Pharmacokinetic studies with recombinant hirudin in dogs
Research article published in Folia haematologica (Leipzig, Germany : 1928) (1988)
Abstract
The knowledge of the pharmacokinetics of recombinant hirudin is essential for potential clinical use of this selective thrombin inhibitor. For detailed information about absorption, distribution and elimination, pharmacokinetic studies with recombinant hirudin were carried out in dogs. The plasma concentration time curve after intravenous injection could be best described by an open two-compartment model with first order kinetics. The subcutaneous application of recombinant hirudin produced anticoagulantly effective blood level for a prolonged period of time. Recombinant hirudin is distributed into the extracellular space. This is also found in nephrectomized dogs. Recombinant hirudin is eliminated through the kidneys by glomerular filtration in active form with a half-life of 72 minutes.
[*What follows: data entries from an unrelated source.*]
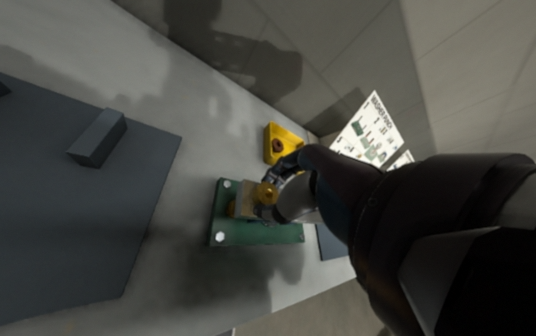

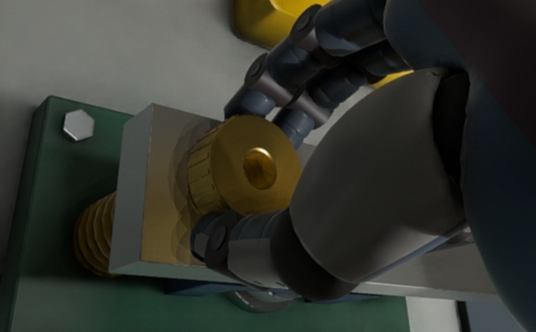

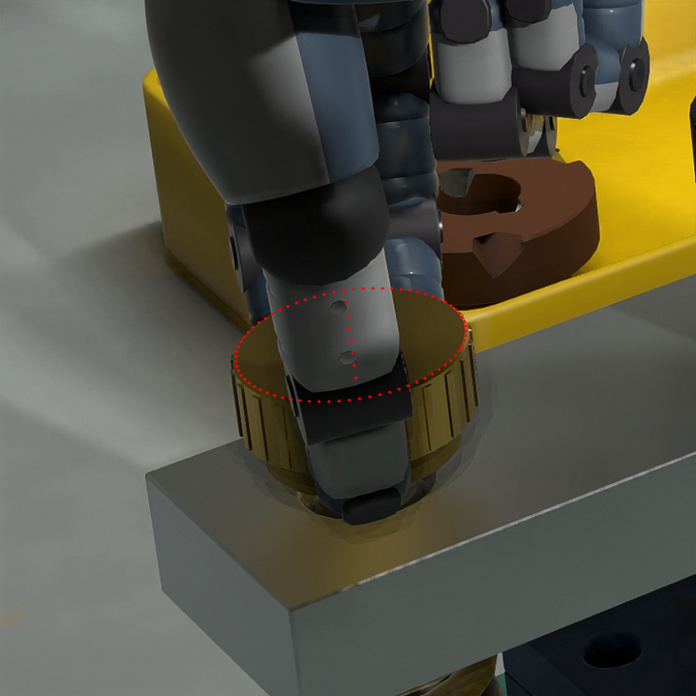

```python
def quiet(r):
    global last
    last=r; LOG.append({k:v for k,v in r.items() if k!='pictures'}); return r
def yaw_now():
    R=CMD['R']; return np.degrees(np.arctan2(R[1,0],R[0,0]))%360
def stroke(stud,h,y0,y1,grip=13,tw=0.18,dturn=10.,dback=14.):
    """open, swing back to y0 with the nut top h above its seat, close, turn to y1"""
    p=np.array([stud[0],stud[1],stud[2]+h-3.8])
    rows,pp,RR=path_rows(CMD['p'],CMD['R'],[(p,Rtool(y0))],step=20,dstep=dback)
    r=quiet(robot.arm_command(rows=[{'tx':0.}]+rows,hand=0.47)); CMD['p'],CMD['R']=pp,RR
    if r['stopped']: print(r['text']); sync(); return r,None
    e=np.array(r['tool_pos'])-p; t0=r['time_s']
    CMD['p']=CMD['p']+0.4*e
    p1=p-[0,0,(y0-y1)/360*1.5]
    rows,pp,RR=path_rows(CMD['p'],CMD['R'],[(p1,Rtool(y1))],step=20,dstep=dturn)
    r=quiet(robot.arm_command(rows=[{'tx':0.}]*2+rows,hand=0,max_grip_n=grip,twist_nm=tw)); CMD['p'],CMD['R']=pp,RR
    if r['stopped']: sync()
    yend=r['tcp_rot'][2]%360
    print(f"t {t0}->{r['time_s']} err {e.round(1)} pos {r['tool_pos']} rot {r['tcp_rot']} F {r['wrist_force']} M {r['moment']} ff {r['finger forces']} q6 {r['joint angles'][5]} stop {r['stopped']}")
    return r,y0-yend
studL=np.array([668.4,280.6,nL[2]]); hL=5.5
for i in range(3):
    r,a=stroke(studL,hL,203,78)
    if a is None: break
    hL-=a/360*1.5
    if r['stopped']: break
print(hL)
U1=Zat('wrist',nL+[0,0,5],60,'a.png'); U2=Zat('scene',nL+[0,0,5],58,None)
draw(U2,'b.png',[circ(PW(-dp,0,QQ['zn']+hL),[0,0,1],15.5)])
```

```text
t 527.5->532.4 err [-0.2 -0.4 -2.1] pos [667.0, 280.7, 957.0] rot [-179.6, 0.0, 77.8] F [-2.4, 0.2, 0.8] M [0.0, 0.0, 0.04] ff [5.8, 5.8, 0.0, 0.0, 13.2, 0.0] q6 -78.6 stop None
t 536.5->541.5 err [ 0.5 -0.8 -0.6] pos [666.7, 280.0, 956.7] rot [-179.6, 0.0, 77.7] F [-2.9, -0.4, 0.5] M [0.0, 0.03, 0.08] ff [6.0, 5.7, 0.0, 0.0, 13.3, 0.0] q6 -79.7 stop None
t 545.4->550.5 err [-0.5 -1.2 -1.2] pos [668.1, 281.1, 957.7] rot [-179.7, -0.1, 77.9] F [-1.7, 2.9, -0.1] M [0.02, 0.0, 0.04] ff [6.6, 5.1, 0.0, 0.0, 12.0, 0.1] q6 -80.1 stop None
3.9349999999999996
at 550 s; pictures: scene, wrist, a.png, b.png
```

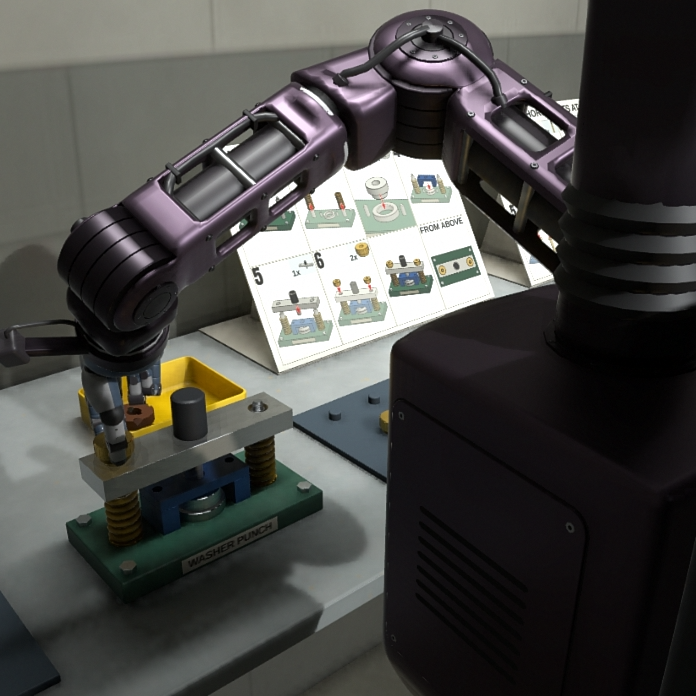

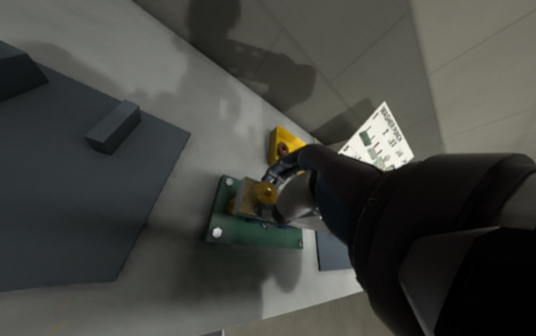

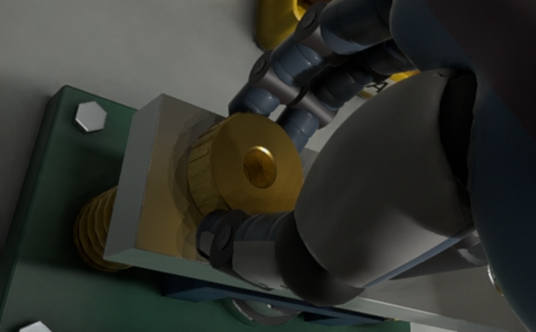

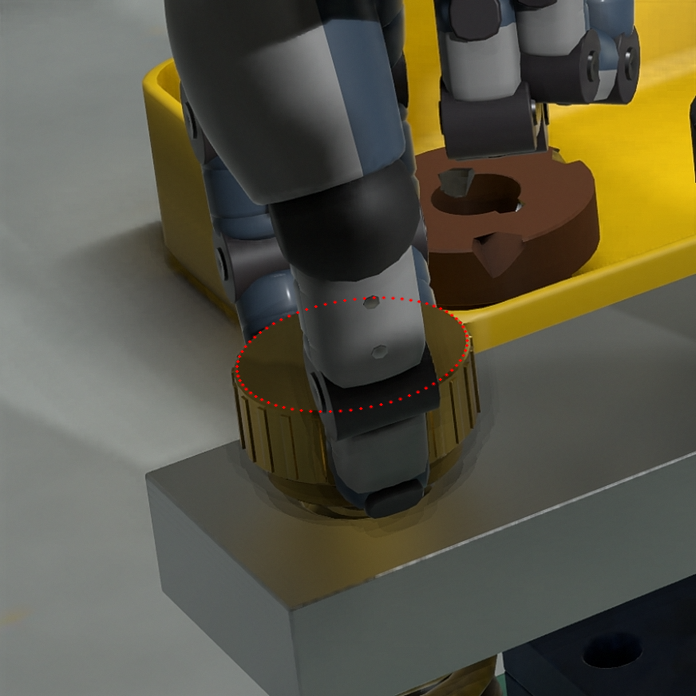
Abstract sourced from PubMed (NCBI) for the cited record. See the original publication for the authoritative version.
Summary
Peer-reviewed research on anticoagulant and antithrombotic drug development relevant to thrombin and factor inhibition. Indexed in PubMed and verified against the NCBI record.
Why This Matters for Hirudotherapy
This animal pharmacokinetic study characterized recombinant hirudin, the selective thrombin inhibitor originally derived from the medicinal leech, in dogs, finding that intravenous disposition fit a two-compartment first-order model, subcutaneous dosing produced prolonged anticoagulant blood levels, the drug distributed into the extracellular space, and it was eliminated by renal glomerular filtration in active form with a roughly 72-minute half-life. This is directly relevant to the leech-secretome drug-discovery story: it is foundational preclinical pharmacology establishing how the leech's signature anticoagulant behaves in vivo and informing the dosing rationale that underpinned later development of recombinant hirudins. Caveat: this is an early (1988) preclinical canine study of an isolated recombinant molecule, not a clinical trial and not a study of leech-applied hirudotherapy, so its parameters cannot be translated directly to human treatment.